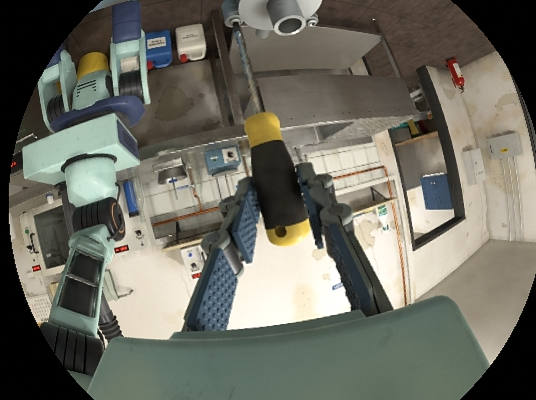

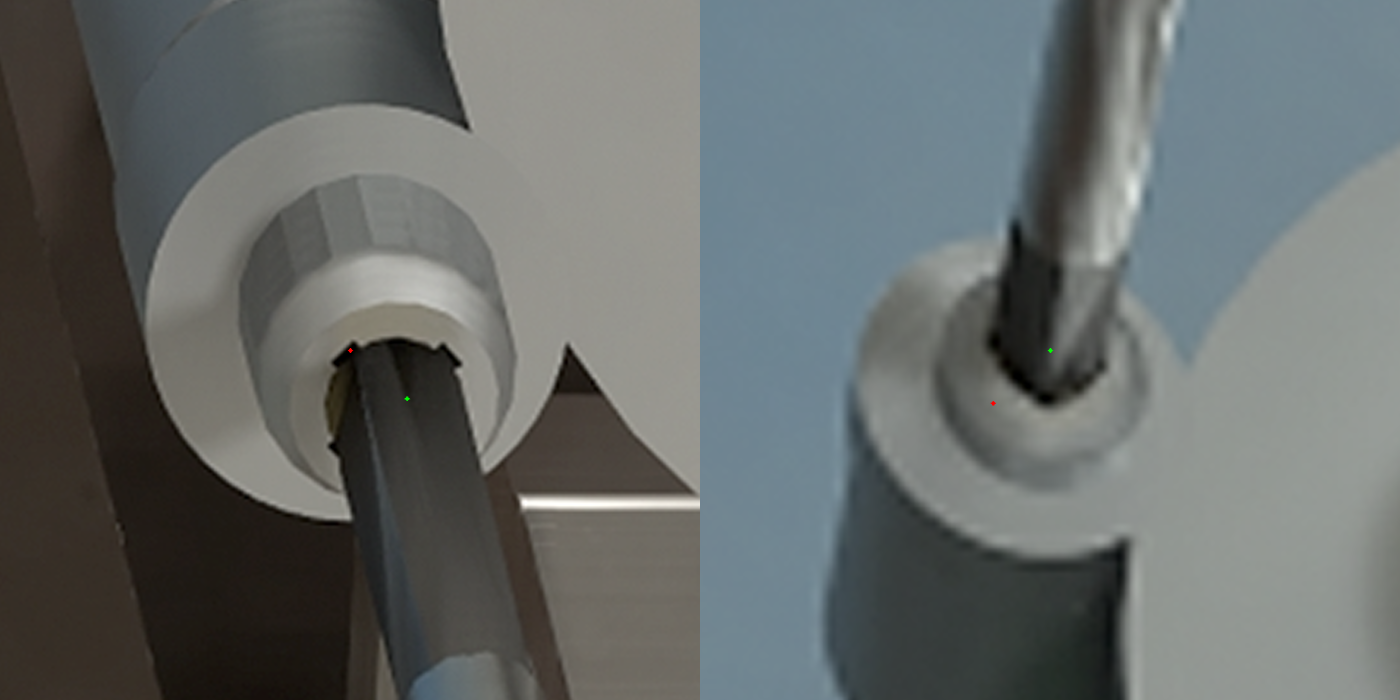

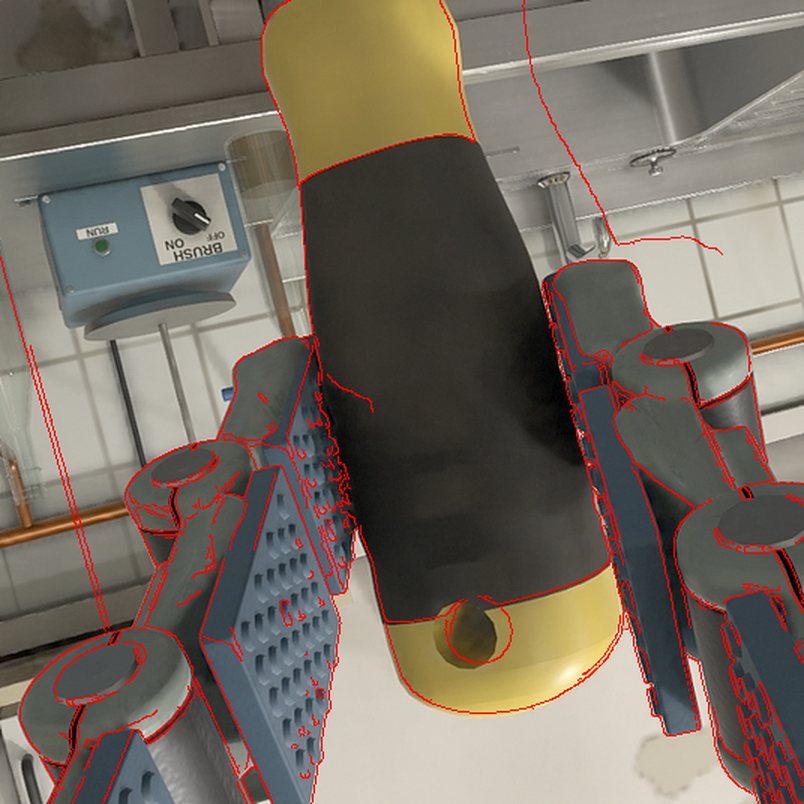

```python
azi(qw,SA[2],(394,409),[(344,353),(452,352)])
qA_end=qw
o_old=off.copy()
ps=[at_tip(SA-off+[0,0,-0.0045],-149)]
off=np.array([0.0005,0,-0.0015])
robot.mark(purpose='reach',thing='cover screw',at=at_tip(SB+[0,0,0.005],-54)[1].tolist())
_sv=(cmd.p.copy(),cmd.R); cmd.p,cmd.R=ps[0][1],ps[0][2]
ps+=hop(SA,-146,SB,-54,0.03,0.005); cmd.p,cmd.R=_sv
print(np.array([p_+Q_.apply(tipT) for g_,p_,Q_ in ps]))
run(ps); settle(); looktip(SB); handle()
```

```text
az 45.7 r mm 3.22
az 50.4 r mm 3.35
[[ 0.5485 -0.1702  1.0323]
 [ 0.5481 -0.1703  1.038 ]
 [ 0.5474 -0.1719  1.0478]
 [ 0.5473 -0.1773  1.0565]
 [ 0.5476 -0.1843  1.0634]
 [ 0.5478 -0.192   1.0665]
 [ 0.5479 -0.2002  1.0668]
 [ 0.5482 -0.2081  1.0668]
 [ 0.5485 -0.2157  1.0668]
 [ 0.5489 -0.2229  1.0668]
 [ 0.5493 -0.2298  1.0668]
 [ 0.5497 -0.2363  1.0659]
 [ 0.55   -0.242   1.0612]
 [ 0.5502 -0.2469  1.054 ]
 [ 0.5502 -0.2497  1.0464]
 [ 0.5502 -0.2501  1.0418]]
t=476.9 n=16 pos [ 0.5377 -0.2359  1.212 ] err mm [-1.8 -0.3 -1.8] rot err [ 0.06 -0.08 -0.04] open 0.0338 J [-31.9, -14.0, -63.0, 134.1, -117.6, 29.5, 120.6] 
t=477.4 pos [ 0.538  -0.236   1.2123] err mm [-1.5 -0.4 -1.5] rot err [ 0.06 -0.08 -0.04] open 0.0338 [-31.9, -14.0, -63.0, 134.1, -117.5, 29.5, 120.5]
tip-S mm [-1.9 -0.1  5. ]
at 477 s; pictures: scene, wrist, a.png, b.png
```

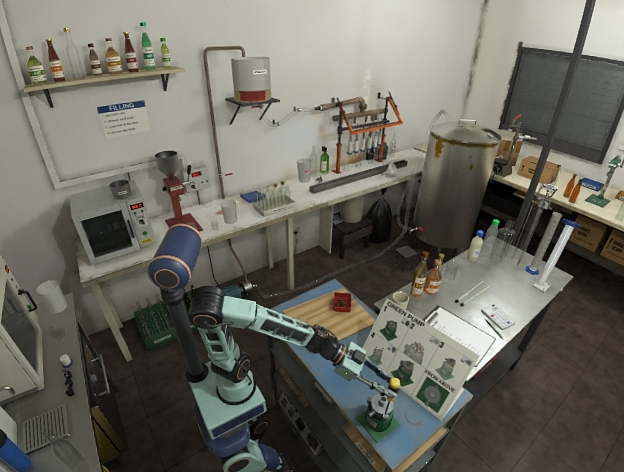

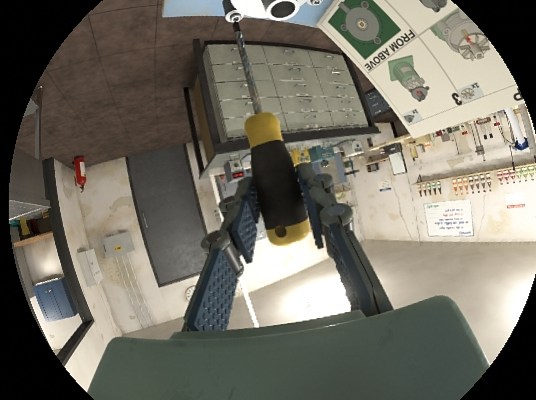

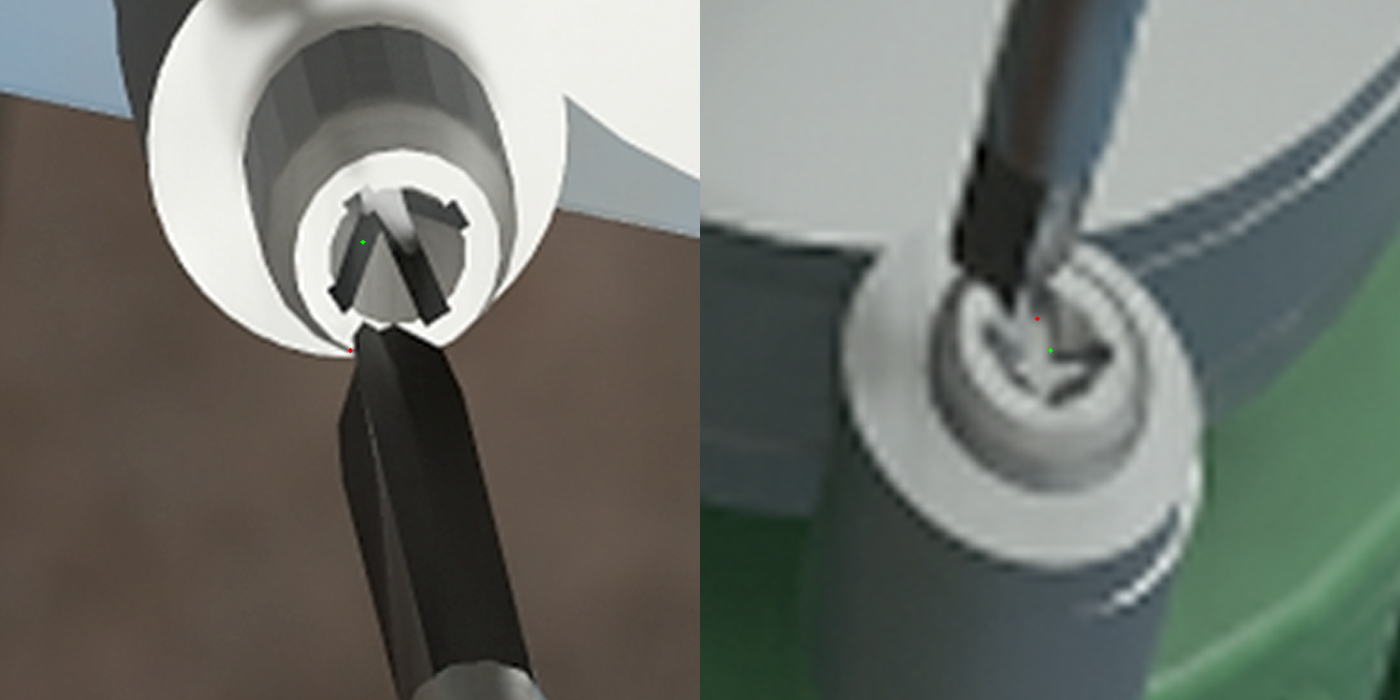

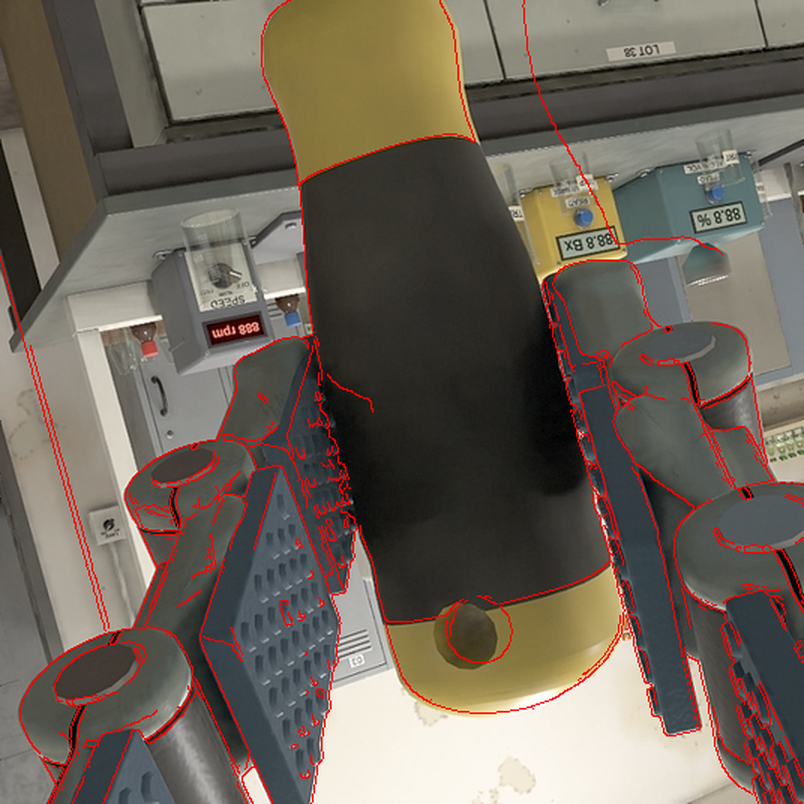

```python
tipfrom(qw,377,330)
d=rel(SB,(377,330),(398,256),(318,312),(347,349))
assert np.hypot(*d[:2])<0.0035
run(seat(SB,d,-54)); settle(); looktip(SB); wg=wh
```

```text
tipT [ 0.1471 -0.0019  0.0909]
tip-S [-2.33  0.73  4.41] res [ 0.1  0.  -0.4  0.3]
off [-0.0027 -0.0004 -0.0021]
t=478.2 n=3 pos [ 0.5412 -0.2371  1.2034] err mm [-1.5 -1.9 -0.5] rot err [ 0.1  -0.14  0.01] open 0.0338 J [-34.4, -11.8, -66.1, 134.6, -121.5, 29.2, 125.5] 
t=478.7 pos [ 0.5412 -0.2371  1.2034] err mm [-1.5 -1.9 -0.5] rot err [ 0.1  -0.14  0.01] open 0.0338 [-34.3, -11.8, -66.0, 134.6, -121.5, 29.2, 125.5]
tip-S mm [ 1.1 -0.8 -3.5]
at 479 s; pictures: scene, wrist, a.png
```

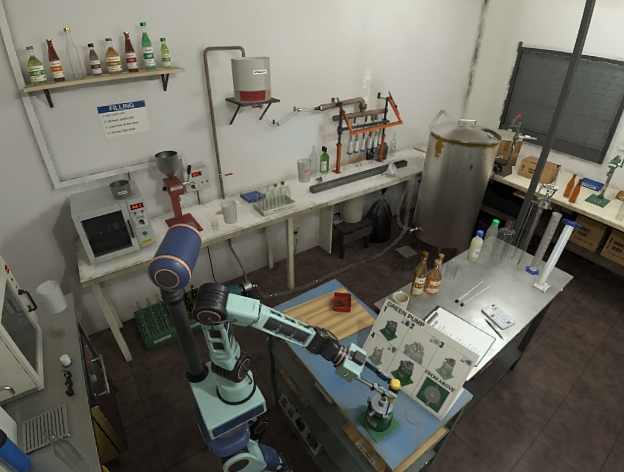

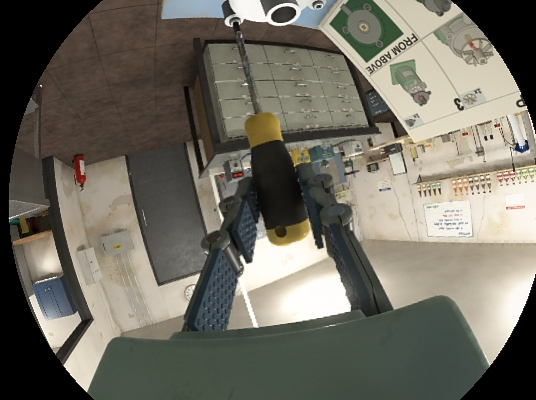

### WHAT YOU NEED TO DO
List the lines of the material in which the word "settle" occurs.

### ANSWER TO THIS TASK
run(ps); settle(); looktip(SB); handle()
run(seat(SB,d,-54)); settle(); looktip(SB); wg=wh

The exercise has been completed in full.